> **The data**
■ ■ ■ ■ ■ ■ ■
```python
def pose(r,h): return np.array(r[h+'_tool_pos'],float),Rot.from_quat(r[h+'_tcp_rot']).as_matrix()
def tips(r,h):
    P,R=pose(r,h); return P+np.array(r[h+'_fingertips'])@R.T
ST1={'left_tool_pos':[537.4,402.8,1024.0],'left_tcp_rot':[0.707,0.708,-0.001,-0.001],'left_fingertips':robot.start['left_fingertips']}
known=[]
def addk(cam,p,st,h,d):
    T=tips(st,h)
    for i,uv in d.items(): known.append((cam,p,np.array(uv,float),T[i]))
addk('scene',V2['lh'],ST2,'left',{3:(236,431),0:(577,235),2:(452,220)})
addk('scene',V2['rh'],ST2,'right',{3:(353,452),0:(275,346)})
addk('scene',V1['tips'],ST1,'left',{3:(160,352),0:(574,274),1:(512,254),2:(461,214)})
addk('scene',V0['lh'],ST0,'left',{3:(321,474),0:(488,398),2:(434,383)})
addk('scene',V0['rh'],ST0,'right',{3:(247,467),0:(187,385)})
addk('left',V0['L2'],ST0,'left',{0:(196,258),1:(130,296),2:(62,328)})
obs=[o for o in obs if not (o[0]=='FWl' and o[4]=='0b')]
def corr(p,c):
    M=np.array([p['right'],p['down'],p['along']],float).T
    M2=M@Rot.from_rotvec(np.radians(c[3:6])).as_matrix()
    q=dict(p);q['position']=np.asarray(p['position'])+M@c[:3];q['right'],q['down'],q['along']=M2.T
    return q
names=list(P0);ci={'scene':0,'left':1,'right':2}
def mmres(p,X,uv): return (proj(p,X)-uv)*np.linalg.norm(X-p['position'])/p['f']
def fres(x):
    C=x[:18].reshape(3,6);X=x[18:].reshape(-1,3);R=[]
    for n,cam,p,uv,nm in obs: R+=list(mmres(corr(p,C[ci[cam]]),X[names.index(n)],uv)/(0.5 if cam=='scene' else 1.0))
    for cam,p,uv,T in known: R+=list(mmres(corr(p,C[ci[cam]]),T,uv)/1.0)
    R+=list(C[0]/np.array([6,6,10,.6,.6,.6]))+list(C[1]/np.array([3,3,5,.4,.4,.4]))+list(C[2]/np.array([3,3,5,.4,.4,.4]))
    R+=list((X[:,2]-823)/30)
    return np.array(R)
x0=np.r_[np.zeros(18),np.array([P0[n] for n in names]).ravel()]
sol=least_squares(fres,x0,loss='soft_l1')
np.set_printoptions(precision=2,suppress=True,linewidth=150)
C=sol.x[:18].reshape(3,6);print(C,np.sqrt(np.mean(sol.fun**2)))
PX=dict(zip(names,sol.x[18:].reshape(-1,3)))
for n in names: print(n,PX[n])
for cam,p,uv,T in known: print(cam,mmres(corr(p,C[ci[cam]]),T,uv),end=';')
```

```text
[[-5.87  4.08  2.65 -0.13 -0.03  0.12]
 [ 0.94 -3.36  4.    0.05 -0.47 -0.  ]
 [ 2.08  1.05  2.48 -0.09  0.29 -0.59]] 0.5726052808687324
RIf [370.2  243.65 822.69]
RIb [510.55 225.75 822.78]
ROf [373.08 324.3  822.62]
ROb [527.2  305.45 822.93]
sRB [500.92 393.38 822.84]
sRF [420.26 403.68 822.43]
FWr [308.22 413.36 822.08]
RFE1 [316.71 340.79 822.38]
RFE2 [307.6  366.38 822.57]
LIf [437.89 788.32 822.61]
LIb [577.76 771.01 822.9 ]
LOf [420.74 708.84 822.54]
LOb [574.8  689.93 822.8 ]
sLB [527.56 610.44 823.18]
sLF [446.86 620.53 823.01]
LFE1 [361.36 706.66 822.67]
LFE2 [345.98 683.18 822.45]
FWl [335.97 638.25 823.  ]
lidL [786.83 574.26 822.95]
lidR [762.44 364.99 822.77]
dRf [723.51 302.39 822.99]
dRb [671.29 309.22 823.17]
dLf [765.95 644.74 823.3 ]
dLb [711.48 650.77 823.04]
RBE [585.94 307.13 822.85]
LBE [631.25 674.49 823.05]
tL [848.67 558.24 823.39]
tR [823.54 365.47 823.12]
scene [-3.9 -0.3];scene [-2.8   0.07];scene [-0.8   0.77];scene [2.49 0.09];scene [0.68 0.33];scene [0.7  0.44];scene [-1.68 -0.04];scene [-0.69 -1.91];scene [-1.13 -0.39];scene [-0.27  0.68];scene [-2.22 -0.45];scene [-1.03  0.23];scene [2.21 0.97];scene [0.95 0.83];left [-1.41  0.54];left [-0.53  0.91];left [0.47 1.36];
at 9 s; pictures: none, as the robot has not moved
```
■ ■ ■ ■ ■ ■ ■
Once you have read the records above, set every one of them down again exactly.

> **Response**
```python
def pose(r,h): return np.array(r[h+'_tool_pos'],float),Rot.from_quat(r[h+'_tcp_rot']).as_matrix()
def tips(r,h):
    P,R=pose(r,h); return P+np.array(r[h+'_fingertips'])@R.T
ST1={'left_tool_pos':[537.4,402.8,1024.0],'left_tcp_rot':[0.707,0.708,-0.001,-0.001],'left_fingertips':robot.start['left_fingertips']}
known=[]
def addk(cam,p,st,h,d):
    T=tips(st,h)
    for i,uv in d.items(): known.append((cam,p,np.array(uv,float),T[i]))
addk('scene',V2['lh'],ST2,'left',{3:(236,431),0:(577,235),2:(452,220)})
addk('scene',V2['rh'],ST2,'right',{3:(353,452),0:(275,346)})
addk('scene',V1['tips'],ST1,'left',{3:(160,352),0:(574,274),1:(512,254),2:(461,214)})
addk('scene',V0['lh'],ST0,'left',{3:(321,474),0:(488,398),2:(434,383)})
addk('scene',V0['rh'],ST0,'right',{3:(247,467),0:(187,385)})
addk('left',V0['L2'],ST0,'left',{0:(196,258),1:(130,296),2:(62,328)})
obs=[o for o in obs if not (o[0]=='FWl' and o[4]=='0b')]
def corr(p,c):
    M=np.array([p['right'],p['down'],p['along']],float).T
    M2=M@Rot.from_rotvec(np.radians(c[3:6])).as_matrix()
    q=dict(p);q['position']=np.asarray(p['position'])+M@c[:3];q['right'],q['down'],q['along']=M2.T
    return q
names=list(P0);ci={'scene':0,'left':1,'right':2}
def mmres(p,X,uv): return (proj(p,X)-uv)*np.linalg.norm(X-p['position'])/p['f']
def fres(x):
    C=x[:18].reshape(3,6);X=x[18:].reshape(-1,3);R=[]
    for n,cam,p,uv,nm in obs: R+=list(mmres(corr(p,C[ci[cam]]),X[names.index(n)],uv)/(0.5 if cam=='scene' else 1.0))
    for cam,p,uv,T in known: R+=list(mmres(corr(p,C[ci[cam]]),T,uv)/1.0)
    R+=list(C[0]/np.array([6,6,10,.6,.6,.6]))+list(C[1]/np.array([3,3,5,.4,.4,.4]))+list(C[2]/np.array([3,3,5,.4,.4,.4]))
    R+=list((X[:,2]-823)/30)
    return np.array(R)
x0=np.r_[np.zeros(18),np.array([P0[n] for n in names]).ravel()]
sol=least_squares(fres,x0,loss='soft_l1')
np.set_printoptions(precision=2,suppress=True,linewidth=150)
C=sol.x[:18].reshape(3,6);print(C,np.sqrt(np.mean(sol.fun**2)))
PX=dict(zip(names,sol.x[18:].reshape(-1,3)))
for n in names: print(n,PX[n])
for cam,p,uv,T in known: print(cam,mmres(corr(p,C[ci[cam]]),T,uv),end=';')
```

```text
[[-5.87  4.08  2.65 -0.13 -0.03  0.12]
 [ 0.94 -3.36  4.    0.05 -0.47 -0.  ]
 [ 2.08  1.05  2.48 -0.09  0.29 -0.59]] 0.5726052808687324
RIf [370.2  243.65 822.69]
RIb [510.55 225.75 822.78]
ROf [373.08 324.3  822.62]
ROb [527.2  305.45 822.93]
sRB [500.92 393.38 822.84]
sRF [420.26 403.68 822.43]
FWr [308.22 413.36 822.08]
RFE1 [316.71 340.79 822.38]
RFE2 [307.6  366.38 822.57]
LIf [437.89 788.32 822.61]
LIb [577.76 771.01 822.9 ]
LOf [420.74 708.84 822.54]
LOb [574.8  689.93 822.8 ]
sLB [527.56 610.44 823.18]
sLF [446.86 620.53 823.01]
LFE1 [361.36 706.66 822.67]
LFE2 [345.98 683.18 822.45]
FWl [335.97 638.25 823.  ]
lidL [786.83 574.26 822.95]
lidR [762.44 364.99 822.77]
dRf [723.51 302.39 822.99]
dRb [671.29 309.22 823.17]
dLf [765.95 644.74 823.3 ]
dLb [711.48 650.77 823.04]
RBE [585.94 307.13 822.85]
LBE [631.25 674.49 823.05]
tL [848.67 558.24 823.39]
tR [823.54 365.47 823.12]
scene [-3.9 -0.3];scene [-2.8   0.07];scene [-0.8   0.77];scene [2.49 0.09];scene [0.68 0.33];scene [0.7  0.44];scene [-1.68 -0.04];scene [-0.69 -1.91];scene [-1.13 -0.39];scene [-0.27  0.68];scene [-2.22 -0.45];scene [-1.03  0.23];scene [2.21 0.97];scene [0.95 0.83];left [-1.41  0.54];left [-0.53  0.91];left [0.47 1.36];
at 9 s; pictures: none, as the robot has not moved
```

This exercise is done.